Ugh. Mood.
Once again I strike out at the people err well person I love. Yep I'm slowly fucking myself up again. Whoopee. Will I ever learn? Hmm. Will they ever understand? Hmm.
How come I always blog when I'm unhappy. People would think I'm always like this. Well I'm not. I'm usually cool and calm and collected and smiling and bouncy and funny (I'd like to believe so). It's such a big fucking difference to when I'm down and out and crying and in a generally puddle of emotions. I've probably mentioned this before but I hate it. I so hate it.
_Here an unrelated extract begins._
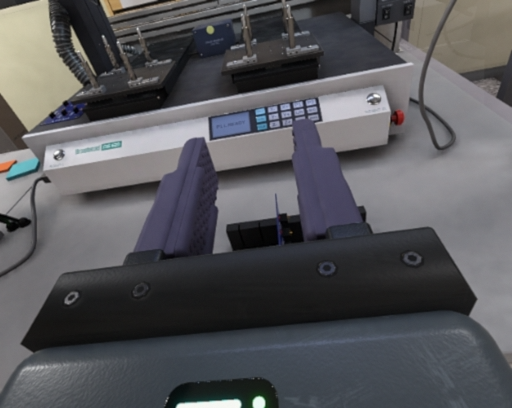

I hate hurting people but I do anyway. Me with my cynical self. Me and my attitude. I suppose I should be learning from mistakes and striving to be a better person and shit. Joy. When I get hurt it doesn't help either. Sure I should be thanking the heavens for blessing me with with these learning experiences. Yay. There aresome days when ya just don't feel like appreciating it ok. Frigit.
Happy birthday TK!
So I'm supposed to go to the beach today. No honey, just parents and annoying little brat cousin. Ugh. Help. Send me scopable items or good company. No I do not appreciate my parents' company - I'm a bitch like that. Excuse me for not wanting to be around old people.
Oh yeh and rabbit rabbit - let's hope this month is cooler thanlast. Or something.